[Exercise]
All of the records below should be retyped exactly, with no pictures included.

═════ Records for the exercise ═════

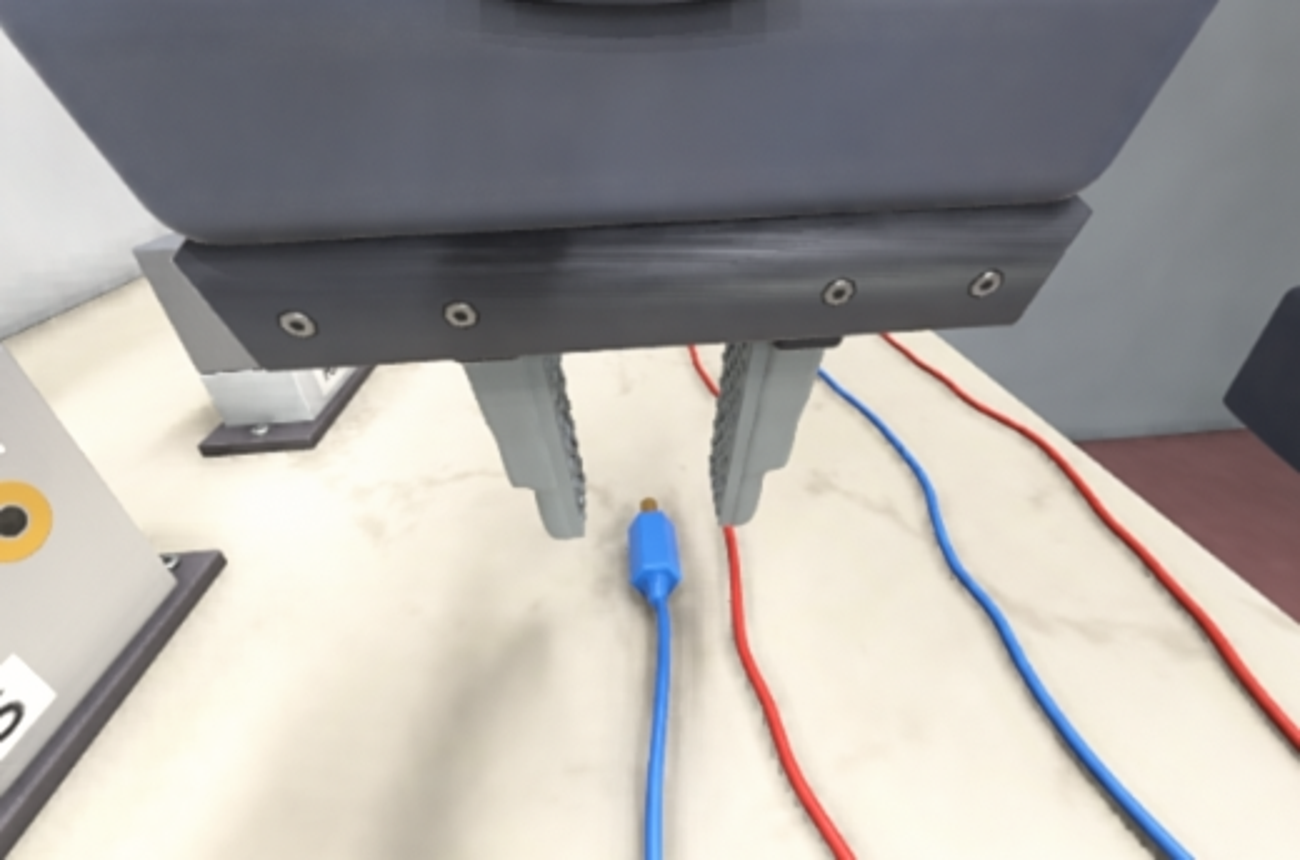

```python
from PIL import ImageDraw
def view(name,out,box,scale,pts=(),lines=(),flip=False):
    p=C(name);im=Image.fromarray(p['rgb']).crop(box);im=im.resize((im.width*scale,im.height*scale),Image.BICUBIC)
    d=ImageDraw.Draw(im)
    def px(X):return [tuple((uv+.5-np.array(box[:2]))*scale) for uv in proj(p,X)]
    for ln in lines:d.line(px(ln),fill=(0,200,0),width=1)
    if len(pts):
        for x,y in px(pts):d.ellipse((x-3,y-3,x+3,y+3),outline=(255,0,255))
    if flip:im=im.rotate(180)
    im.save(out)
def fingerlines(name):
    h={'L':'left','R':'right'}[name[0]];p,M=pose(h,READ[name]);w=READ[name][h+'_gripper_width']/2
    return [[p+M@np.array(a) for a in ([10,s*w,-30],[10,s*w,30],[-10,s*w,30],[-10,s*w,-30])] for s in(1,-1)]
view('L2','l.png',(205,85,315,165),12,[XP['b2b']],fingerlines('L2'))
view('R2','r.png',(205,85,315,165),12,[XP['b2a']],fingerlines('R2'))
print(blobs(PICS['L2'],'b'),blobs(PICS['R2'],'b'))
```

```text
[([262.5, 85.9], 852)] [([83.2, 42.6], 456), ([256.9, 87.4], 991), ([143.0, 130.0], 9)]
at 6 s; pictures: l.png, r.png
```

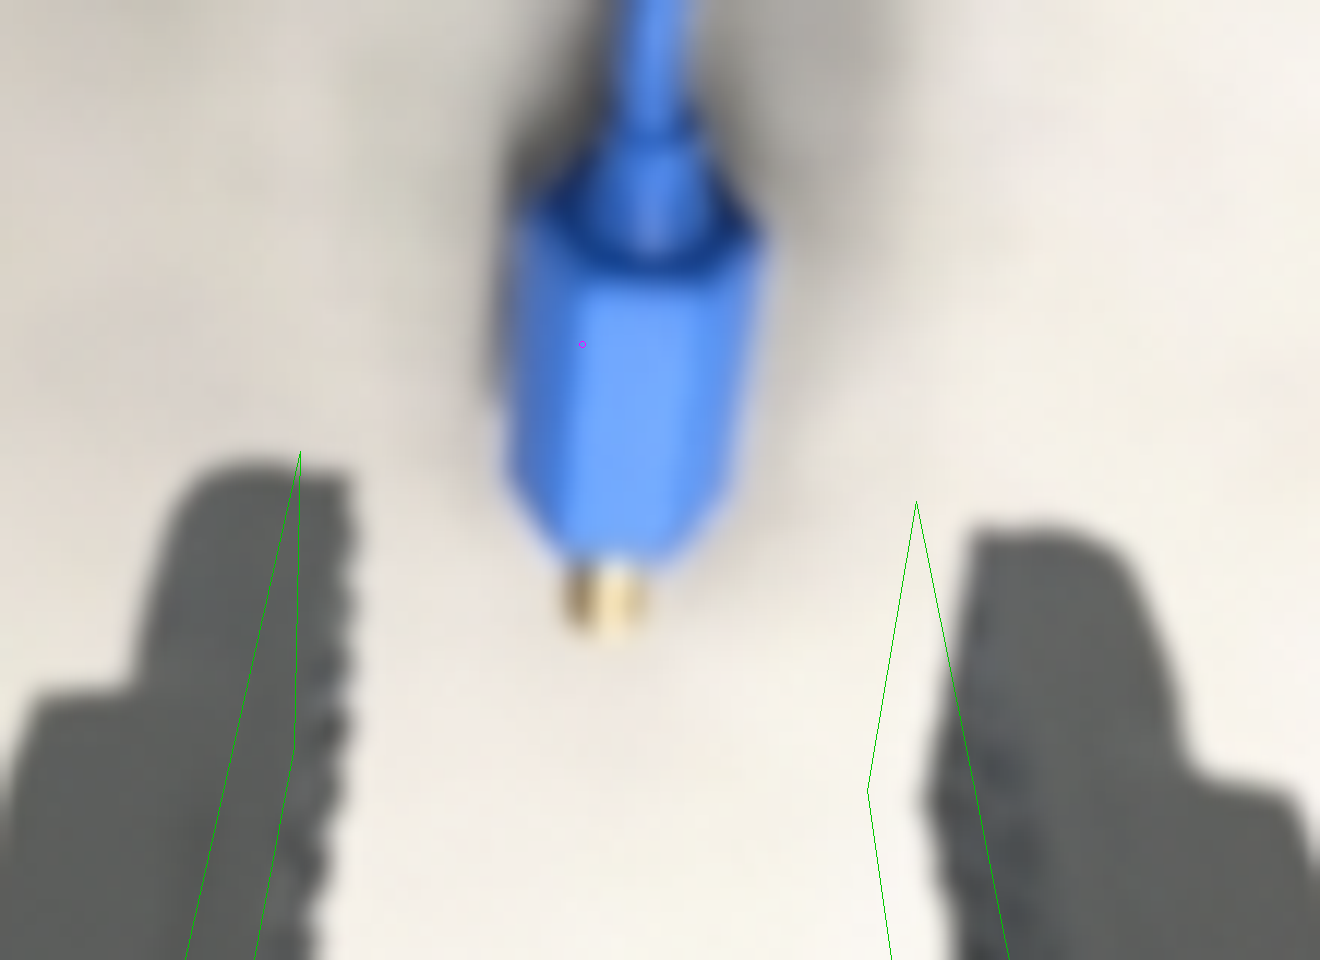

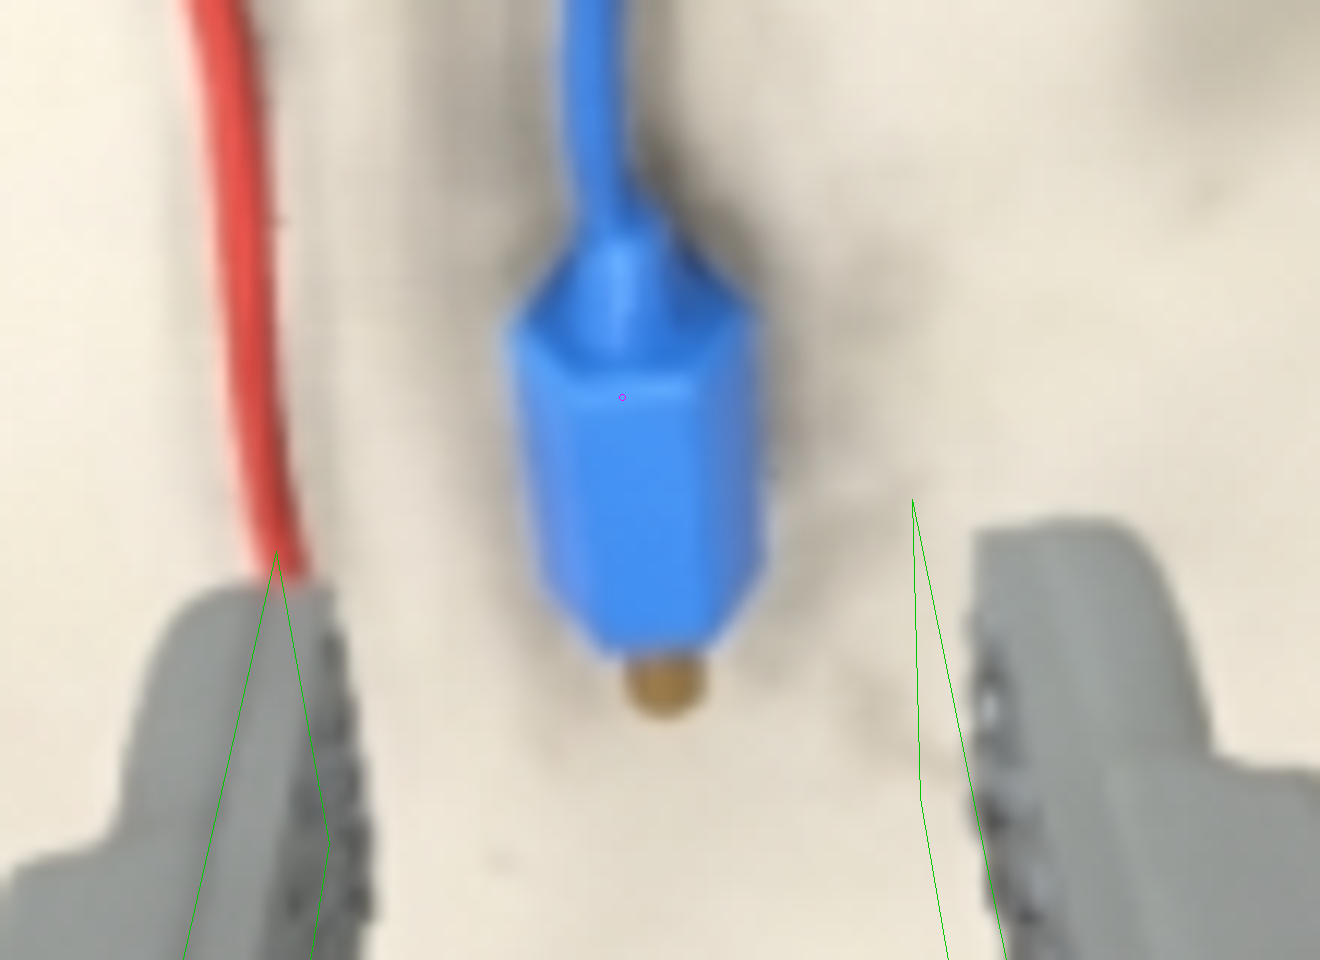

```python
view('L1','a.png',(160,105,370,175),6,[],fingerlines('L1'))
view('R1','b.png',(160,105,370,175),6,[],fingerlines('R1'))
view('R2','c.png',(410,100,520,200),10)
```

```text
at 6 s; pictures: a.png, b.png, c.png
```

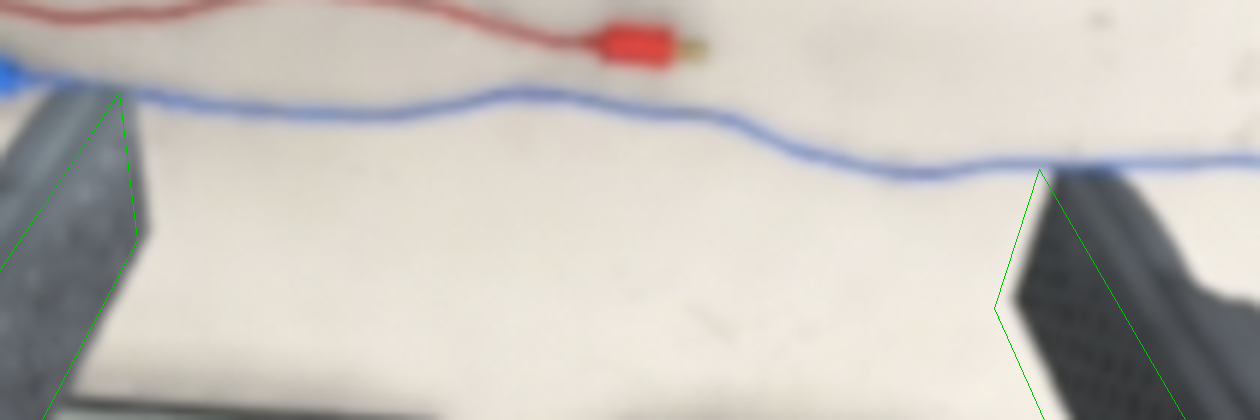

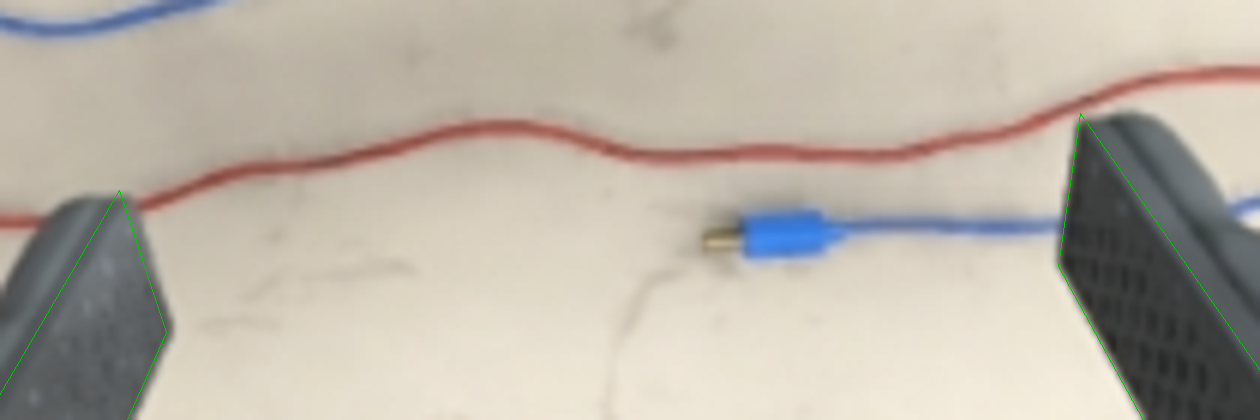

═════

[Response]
```python
from PIL import ImageDraw
def view(name,out,box,scale,pts=(),lines=(),flip=False):
    p=C(name);im=Image.fromarray(p['rgb']).crop(box);im=im.resize((im.width*scale,im.height*scale),Image.BICUBIC)
    d=ImageDraw.Draw(im)
    def px(X):return [tuple((uv+.5-np.array(box[:2]))*scale) for uv in proj(p,X)]
    for ln in lines:d.line(px(ln),fill=(0,200,0),width=1)
    if len(pts):
        for x,y in px(pts):d.ellipse((x-3,y-3,x+3,y+3),outline=(255,0,255))
    if flip:im=im.rotate(180)
    im.save(out)
def fingerlines(name):
    h={'L':'left','R':'right'}[name[0]];p,M=pose(h,READ[name]);w=READ[name][h+'_gripper_width']/2
    return [[p+M@np.array(a) for a in ([10,s*w,-30],[10,s*w,30],[-10,s*w,30],[-10,s*w,-30])] for s in(1,-1)]
view('L2','l.png',(205,85,315,165),12,[XP['b2b']],fingerlines('L2'))
view('R2','r.png',(205,85,315,165),12,[XP['b2a']],fingerlines('R2'))
print(blobs(PICS['L2'],'b'),blobs(PICS['R2'],'b'))
```

```text
[([262.5, 85.9], 852)] [([83.2, 42.6], 456), ([256.9, 87.4], 991), ([143.0, 130.0], 9)]
at 6 s; pictures: l.png, r.png
```



```python
view('L1','a.png',(160,105,370,175),6,[],fingerlines('L1'))
view('R1','b.png',(160,105,370,175),6,[],fingerlines('R1'))
view('R2','c.png',(410,100,520,200),10)
```

```text
at 6 s; pictures: a.png, b.png, c.png
```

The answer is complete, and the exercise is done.